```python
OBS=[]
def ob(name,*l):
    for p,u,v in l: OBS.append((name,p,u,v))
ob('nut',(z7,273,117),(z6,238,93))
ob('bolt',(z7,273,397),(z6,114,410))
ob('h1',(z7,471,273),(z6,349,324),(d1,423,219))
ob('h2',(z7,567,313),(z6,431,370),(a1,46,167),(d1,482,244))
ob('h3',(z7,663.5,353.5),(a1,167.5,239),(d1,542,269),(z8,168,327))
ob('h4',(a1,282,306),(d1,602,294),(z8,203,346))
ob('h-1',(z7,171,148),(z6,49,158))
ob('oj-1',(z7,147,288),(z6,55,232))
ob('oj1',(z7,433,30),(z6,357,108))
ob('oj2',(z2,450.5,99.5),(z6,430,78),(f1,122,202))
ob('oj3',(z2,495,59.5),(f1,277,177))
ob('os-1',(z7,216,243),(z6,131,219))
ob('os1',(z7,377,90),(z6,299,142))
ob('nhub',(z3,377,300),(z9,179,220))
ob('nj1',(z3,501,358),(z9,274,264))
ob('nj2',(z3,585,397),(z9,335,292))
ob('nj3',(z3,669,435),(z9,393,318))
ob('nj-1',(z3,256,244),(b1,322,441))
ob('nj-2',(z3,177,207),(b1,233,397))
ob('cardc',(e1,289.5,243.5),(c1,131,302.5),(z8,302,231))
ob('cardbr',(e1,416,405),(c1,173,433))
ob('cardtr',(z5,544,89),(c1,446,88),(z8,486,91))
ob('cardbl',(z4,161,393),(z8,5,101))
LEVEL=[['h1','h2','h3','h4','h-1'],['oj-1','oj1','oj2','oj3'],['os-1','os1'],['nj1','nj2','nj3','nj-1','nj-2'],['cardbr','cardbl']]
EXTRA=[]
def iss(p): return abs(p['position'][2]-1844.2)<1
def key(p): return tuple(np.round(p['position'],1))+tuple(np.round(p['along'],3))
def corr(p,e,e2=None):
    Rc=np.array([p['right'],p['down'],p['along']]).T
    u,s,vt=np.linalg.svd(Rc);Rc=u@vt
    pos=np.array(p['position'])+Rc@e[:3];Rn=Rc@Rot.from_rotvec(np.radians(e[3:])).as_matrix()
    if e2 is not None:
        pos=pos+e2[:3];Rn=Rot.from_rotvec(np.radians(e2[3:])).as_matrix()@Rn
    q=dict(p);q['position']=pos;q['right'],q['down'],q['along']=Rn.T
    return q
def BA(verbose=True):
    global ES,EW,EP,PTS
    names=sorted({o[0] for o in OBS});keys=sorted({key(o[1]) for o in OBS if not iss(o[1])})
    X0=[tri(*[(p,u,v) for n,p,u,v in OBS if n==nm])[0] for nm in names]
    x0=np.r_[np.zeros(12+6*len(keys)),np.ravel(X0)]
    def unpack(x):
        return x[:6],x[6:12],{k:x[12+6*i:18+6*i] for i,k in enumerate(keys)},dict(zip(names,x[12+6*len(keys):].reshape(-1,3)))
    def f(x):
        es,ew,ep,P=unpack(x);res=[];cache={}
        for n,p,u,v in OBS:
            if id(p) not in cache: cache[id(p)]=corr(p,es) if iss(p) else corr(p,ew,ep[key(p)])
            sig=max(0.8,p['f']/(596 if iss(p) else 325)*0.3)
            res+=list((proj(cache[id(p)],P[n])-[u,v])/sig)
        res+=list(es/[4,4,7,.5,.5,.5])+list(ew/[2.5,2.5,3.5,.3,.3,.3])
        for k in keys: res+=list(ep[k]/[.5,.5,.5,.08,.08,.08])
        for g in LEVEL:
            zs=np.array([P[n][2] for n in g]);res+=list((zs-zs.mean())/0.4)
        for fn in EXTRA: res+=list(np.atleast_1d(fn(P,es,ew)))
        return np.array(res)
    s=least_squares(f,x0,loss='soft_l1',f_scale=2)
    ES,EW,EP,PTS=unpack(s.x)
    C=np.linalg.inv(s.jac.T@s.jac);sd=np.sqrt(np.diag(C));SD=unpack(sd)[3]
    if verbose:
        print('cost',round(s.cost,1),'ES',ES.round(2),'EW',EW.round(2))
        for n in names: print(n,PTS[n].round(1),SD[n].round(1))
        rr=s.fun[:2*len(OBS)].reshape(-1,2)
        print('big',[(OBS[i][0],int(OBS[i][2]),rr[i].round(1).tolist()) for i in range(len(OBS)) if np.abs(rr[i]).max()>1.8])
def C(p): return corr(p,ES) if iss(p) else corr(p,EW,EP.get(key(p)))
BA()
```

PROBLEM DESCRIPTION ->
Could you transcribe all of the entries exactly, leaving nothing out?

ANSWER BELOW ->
```python
OBS=[]
def ob(name,*l):
    for p,u,v in l: OBS.append((name,p,u,v))
ob('nut',(z7,273,117),(z6,238,93))
ob('bolt',(z7,273,397),(z6,114,410))
ob('h1',(z7,471,273),(z6,349,324),(d1,423,219))
ob('h2',(z7,567,313),(z6,431,370),(a1,46,167),(d1,482,244))
ob('h3',(z7,663.5,353.5),(a1,167.5,239),(d1,542,269),(z8,168,327))
ob('h4',(a1,282,306),(d1,602,294),(z8,203,346))
ob('h-1',(z7,171,148),(z6,49,158))
ob('oj-1',(z7,147,288),(z6,55,232))
ob('oj1',(z7,433,30),(z6,357,108))
ob('oj2',(z2,450.5,99.5),(z6,430,78),(f1,122,202))
ob('oj3',(z2,495,59.5),(f1,277,177))
ob('os-1',(z7,216,243),(z6,131,219))
ob('os1',(z7,377,90),(z6,299,142))
ob('nhub',(z3,377,300),(z9,179,220))
ob('nj1',(z3,501,358),(z9,274,264))
ob('nj2',(z3,585,397),(z9,335,292))
ob('nj3',(z3,669,435),(z9,393,318))
ob('nj-1',(z3,256,244),(b1,322,441))
ob('nj-2',(z3,177,207),(b1,233,397))
ob('cardc',(e1,289.5,243.5),(c1,131,302.5),(z8,302,231))
ob('cardbr',(e1,416,405),(c1,173,433))
ob('cardtr',(z5,544,89),(c1,446,88),(z8,486,91))
ob('cardbl',(z4,161,393),(z8,5,101))
LEVEL=[['h1','h2','h3','h4','h-1'],['oj-1','oj1','oj2','oj3'],['os-1','os1'],['nj1','nj2','nj3','nj-1','nj-2'],['cardbr','cardbl']]
EXTRA=[]
def iss(p): return abs(p['position'][2]-1844.2)<1
def key(p): return tuple(np.round(p['position'],1))+tuple(np.round(p['along'],3))
def corr(p,e,e2=None):
    Rc=np.array([p['right'],p['down'],p['along']]).T
    u,s,vt=np.linalg.svd(Rc);Rc=u@vt
    pos=np.array(p['position'])+Rc@e[:3];Rn=Rc@Rot.from_rotvec(np.radians(e[3:])).as_matrix()
    if e2 is not None:
        pos=pos+e2[:3];Rn=Rot.from_rotvec(np.radians(e2[3:])).as_matrix()@Rn
    q=dict(p);q['position']=pos;q['right'],q['down'],q['along']=Rn.T
    return q
def BA(verbose=True):
    global ES,EW,EP,PTS
    names=sorted({o[0] for o in OBS});keys=sorted({key(o[1]) for o in OBS if not iss(o[1])})
    X0=[tri(*[(p,u,v) for n,p,u,v in OBS if n==nm])[0] for nm in names]
    x0=np.r_[np.zeros(12+6*len(keys)),np.ravel(X0)]
    def unpack(x):
        return x[:6],x[6:12],{k:x[12+6*i:18+6*i] for i,k in enumerate(keys)},dict(zip(names,x[12+6*len(keys):].reshape(-1,3)))
    def f(x):
        es,ew,ep,P=unpack(x);res=[];cache={}
        for n,p,u,v in OBS:
            if id(p) not in cache: cache[id(p)]=corr(p,es) if iss(p) else corr(p,ew,ep[key(p)])
            sig=max(0.8,p['f']/(596 if iss(p) else 325)*0.3)
            res+=list((proj(cache[id(p)],P[n])-[u,v])/sig)
        res+=list(es/[4,4,7,.5,.5,.5])+list(ew/[2.5,2.5,3.5,.3,.3,.3])
        for k in keys: res+=list(ep[k]/[.5,.5,.5,.08,.08,.08])
        for g in LEVEL:
            zs=np.array([P[n][2] for n in g]);res+=list((zs-zs.mean())/0.4)
        for fn in EXTRA: res+=list(np.atleast_1d(fn(P,es,ew)))
        return np.array(res)
    s=least_squares(f,x0,loss='soft_l1',f_scale=2)
    ES,EW,EP,PTS=unpack(s.x)
    C=np.linalg.inv(s.jac.T@s.jac);sd=np.sqrt(np.diag(C));SD=unpack(sd)[3]
    if verbose:
        print('cost',round(s.cost,1),'ES',ES.round(2),'EW',EW.round(2))
        for n in names: print(n,PTS[n].round(1),SD[n].round(1))
        rr=s.fun[:2*len(OBS)].reshape(-1,2)
        print('big',[(OBS[i][0],int(OBS[i][2]),rr[i].round(1).tolist()) for i in range(len(OBS)) if np.abs(rr[i]).max()>1.8])
def C(p): return corr(p,ES) if iss(p) else corr(p,EW,EP.get(key(p)))
BA()
```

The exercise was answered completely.